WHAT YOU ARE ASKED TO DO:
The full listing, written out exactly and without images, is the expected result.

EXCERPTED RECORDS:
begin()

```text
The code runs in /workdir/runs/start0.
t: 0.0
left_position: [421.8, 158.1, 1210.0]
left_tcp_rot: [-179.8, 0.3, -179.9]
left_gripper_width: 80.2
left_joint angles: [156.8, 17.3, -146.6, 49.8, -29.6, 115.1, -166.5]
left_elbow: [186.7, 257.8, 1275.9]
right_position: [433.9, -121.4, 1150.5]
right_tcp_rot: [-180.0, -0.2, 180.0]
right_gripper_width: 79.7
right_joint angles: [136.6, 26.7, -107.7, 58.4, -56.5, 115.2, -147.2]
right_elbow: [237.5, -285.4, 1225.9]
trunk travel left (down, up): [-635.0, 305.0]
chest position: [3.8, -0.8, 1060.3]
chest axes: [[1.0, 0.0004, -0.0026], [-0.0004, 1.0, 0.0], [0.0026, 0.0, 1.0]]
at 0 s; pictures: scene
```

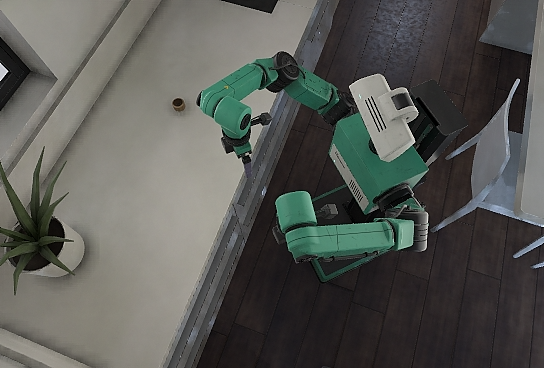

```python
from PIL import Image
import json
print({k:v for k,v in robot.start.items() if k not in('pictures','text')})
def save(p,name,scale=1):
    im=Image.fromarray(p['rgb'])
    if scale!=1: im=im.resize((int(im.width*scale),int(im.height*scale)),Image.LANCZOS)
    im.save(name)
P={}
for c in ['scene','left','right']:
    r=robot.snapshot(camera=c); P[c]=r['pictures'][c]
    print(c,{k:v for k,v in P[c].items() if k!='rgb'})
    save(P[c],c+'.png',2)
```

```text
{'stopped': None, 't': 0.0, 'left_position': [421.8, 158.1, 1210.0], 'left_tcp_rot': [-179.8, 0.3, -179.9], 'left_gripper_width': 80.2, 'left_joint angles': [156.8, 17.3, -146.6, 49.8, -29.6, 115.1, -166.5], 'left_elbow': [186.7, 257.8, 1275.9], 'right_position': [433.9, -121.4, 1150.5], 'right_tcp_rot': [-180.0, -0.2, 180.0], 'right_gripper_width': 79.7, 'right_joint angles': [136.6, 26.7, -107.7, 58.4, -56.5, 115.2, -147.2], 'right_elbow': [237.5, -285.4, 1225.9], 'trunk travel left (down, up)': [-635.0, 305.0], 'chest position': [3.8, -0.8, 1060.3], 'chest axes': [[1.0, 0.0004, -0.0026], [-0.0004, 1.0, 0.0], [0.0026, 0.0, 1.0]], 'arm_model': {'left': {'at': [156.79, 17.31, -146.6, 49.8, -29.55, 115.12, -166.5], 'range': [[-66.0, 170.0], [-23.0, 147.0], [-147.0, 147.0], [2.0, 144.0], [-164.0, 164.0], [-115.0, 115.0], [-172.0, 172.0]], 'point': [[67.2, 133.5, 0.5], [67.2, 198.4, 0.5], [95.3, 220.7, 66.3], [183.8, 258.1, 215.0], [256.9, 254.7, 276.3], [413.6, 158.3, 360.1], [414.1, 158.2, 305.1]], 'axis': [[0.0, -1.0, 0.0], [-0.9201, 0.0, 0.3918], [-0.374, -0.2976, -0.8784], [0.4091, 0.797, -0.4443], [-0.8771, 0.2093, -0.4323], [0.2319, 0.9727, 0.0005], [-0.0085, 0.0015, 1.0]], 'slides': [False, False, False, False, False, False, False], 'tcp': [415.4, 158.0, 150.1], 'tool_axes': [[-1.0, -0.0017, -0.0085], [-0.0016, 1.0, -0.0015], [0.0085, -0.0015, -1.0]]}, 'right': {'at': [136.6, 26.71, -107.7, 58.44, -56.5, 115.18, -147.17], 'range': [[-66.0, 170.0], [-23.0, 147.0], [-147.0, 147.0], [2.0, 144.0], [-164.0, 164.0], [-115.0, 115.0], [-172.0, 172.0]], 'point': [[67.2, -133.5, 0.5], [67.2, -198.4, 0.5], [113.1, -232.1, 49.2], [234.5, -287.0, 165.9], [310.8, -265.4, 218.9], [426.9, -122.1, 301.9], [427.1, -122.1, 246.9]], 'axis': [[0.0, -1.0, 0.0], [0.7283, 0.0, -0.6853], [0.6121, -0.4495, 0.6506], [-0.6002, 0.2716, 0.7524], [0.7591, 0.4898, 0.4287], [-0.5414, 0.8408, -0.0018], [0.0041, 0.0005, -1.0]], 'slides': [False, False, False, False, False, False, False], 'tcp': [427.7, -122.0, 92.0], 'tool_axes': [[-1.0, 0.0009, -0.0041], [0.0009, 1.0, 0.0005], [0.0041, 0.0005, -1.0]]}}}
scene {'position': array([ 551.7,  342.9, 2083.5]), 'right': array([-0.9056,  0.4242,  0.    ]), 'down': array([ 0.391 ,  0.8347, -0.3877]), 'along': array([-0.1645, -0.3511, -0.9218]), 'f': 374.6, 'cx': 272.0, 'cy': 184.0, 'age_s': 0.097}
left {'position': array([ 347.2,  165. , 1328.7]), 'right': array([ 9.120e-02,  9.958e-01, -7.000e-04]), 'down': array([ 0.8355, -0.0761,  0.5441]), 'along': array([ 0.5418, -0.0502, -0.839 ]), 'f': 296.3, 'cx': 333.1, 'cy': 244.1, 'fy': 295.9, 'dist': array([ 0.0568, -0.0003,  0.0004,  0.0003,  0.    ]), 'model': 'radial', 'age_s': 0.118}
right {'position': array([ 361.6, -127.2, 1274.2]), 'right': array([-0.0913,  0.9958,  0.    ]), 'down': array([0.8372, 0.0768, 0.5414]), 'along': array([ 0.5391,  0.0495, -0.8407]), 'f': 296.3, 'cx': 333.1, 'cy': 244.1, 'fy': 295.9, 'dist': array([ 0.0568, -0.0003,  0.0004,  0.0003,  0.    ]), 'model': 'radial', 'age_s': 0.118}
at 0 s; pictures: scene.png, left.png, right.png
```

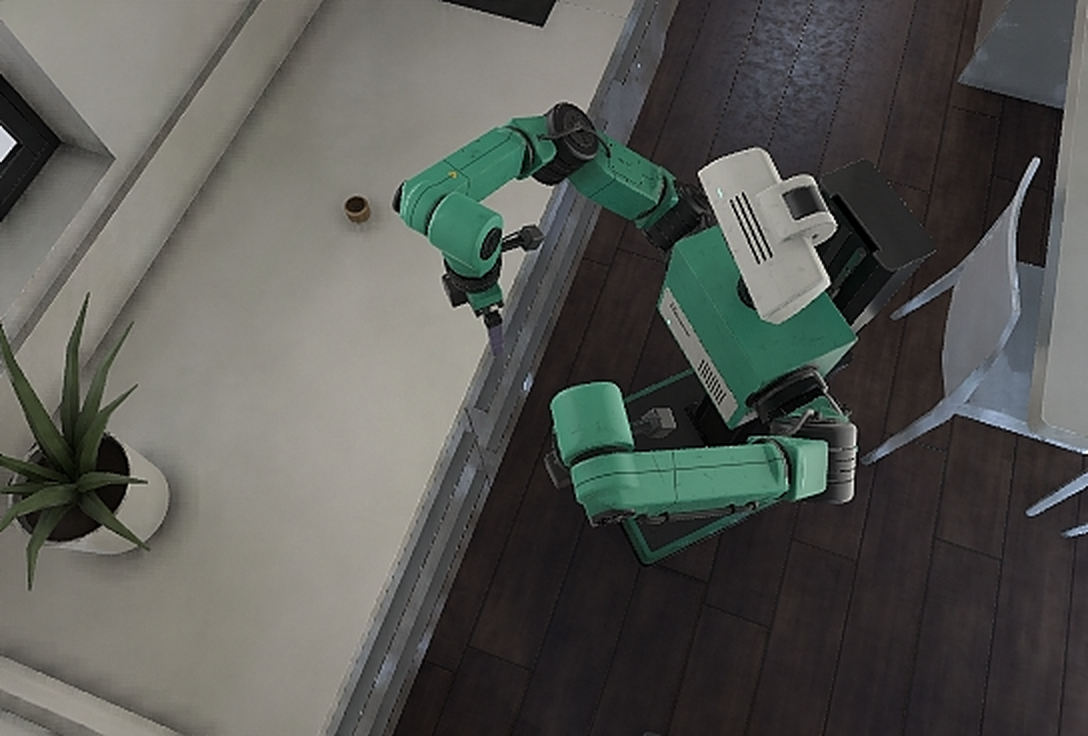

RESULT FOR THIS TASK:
begin()

```text
The code runs in /workdir/runs/start0.
t: 0.0
left_position: [421.8, 158.1, 1210.0]
left_tcp_rot: [-179.8, 0.3, -179.9]
left_gripper_width: 80.2
left_joint angles: [156.8, 17.3, -146.6, 49.8, -29.6, 115.1, -166.5]
left_elbow: [186.7, 257.8, 1275.9]
right_position: [433.9, -121.4, 1150.5]
right_tcp_rot: [-180.0, -0.2, 180.0]
right_gripper_width: 79.7
right_joint angles: [136.6, 26.7, -107.7, 58.4, -56.5, 115.2, -147.2]
right_elbow: [237.5, -285.4, 1225.9]
trunk travel left (down, up): [-635.0, 305.0]
chest position: [3.8, -0.8, 1060.3]
chest axes: [[1.0, 0.0004, -0.0026], [-0.0004, 1.0, 0.0], [0.0026, 0.0, 1.0]]
at 0 s; pictures: scene
```


```python
from PIL import Image
import json
print({k:v for k,v in robot.start.items() if k not in('pictures','text')})
def save(p,name,scale=1):
    im=Image.fromarray(p['rgb'])
    if scale!=1: im=im.resize((int(im.width*scale),int(im.height*scale)),Image.LANCZOS)
    im.save(name)
P={}
for c in ['scene','left','right']:
    r=robot.snapshot(camera=c); P[c]=r['pictures'][c]
    print(c,{k:v for k,v in P[c].items() if k!='rgb'})
    save(P[c],c+'.png',2)
```

```text
{'stopped': None, 't': 0.0, 'left_position': [421.8, 158.1, 1210.0], 'left_tcp_rot': [-179.8, 0.3, -179.9], 'left_gripper_width': 80.2, 'left_joint angles': [156.8, 17.3, -146.6, 49.8, -29.6, 115.1, -166.5], 'left_elbow': [186.7, 257.8, 1275.9], 'right_position': [433.9, -121.4, 1150.5], 'right_tcp_rot': [-180.0, -0.2, 180.0], 'right_gripper_width': 79.7, 'right_joint angles': [136.6, 26.7, -107.7, 58.4, -56.5, 115.2, -147.2], 'right_elbow': [237.5, -285.4, 1225.9], 'trunk travel left (down, up)': [-635.0, 305.0], 'chest position': [3.8, -0.8, 1060.3], 'chest axes': [[1.0, 0.0004, -0.0026], [-0.0004, 1.0, 0.0], [0.0026, 0.0, 1.0]], 'arm_model': {'left': {'at': [156.79, 17.31, -146.6, 49.8, -29.55, 115.12, -166.5], 'range': [[-66.0, 170.0], [-23.0, 147.0], [-147.0, 147.0], [2.0, 144.0], [-164.0, 164.0], [-115.0, 115.0], [-172.0, 172.0]], 'point': [[67.2, 133.5, 0.5], [67.2, 198.4, 0.5], [95.3, 220.7, 66.3], [183.8, 258.1, 215.0], [256.9, 254.7, 276.3], [413.6, 158.3, 360.1], [414.1, 158.2, 305.1]], 'axis': [[0.0, -1.0, 0.0], [-0.9201, 0.0, 0.3918], [-0.374, -0.2976, -0.8784], [0.4091, 0.797, -0.4443], [-0.8771, 0.2093, -0.4323], [0.2319, 0.9727, 0.0005], [-0.0085, 0.0015, 1.0]], 'slides': [False, False, False, False, False, False, False], 'tcp': [415.4, 158.0, 150.1], 'tool_axes': [[-1.0, -0.0017, -0.0085], [-0.0016, 1.0, -0.0015], [0.0085, -0.0015, -1.0]]}, 'right': {'at': [136.6, 26.71, -107.7, 58.44, -56.5, 115.18, -147.17], 'range': [[-66.0, 170.0], [-23.0, 147.0], [-147.0, 147.0], [2.0, 144.0], [-164.0, 164.0], [-115.0, 115.0], [-172.0, 172.0]], 'point': [[67.2, -133.5, 0.5], [67.2, -198.4, 0.5], [113.1, -232.1, 49.2], [234.5, -287.0, 165.9], [310.8, -265.4, 218.9], [426.9, -122.1, 301.9], [427.1, -122.1, 246.9]], 'axis': [[0.0, -1.0, 0.0], [0.7283, 0.0, -0.6853], [0.6121, -0.4495, 0.6506], [-0.6002, 0.2716, 0.7524], [0.7591, 0.4898, 0.4287], [-0.5414, 0.8408, -0.0018], [0.0041, 0.0005, -1.0]], 'slides': [False, False, False, False, False, False, False], 'tcp': [427.7, -122.0, 92.0], 'tool_axes': [[-1.0, 0.0009, -0.0041], [0.0009, 1.0, 0.0005], [0.0041, 0.0005, -1.0]]}}}
scene {'position': array([ 551.7,  342.9, 2083.5]), 'right': array([-0.9056,  0.4242,  0.    ]), 'down': array([ 0.391 ,  0.8347, -0.3877]), 'along': array([-0.1645, -0.3511, -0.9218]), 'f': 374.6, 'cx': 272.0, 'cy': 184.0, 'age_s': 0.097}
left {'position': array([ 347.2,  165. , 1328.7]), 'right': array([ 9.120e-02,  9.958e-01, -7.000e-04]), 'down': array([ 0.8355, -0.0761,  0.5441]), 'along': array([ 0.5418, -0.0502, -0.839 ]), 'f': 296.3, 'cx': 333.1, 'cy': 244.1, 'fy': 295.9, 'dist': array([ 0.0568, -0.0003,  0.0004,  0.0003,  0.    ]), 'model': 'radial', 'age_s': 0.118}
right {'position': array([ 361.6, -127.2, 1274.2]), 'right': array([-0.0913,  0.9958,  0.    ]), 'down': array([0.8372, 0.0768, 0.5414]), 'along': array([ 0.5391,  0.0495, -0.8407]), 'f': 296.3, 'cx': 333.1, 'cy': 244.1, 'fy': 295.9, 'dist': array([ 0.0568, -0.0003,  0.0004,  0.0003,  0.    ]), 'model': 'radial', 'age_s': 0.118}
at 0 s; pictures: scene.png, left.png, right.png
```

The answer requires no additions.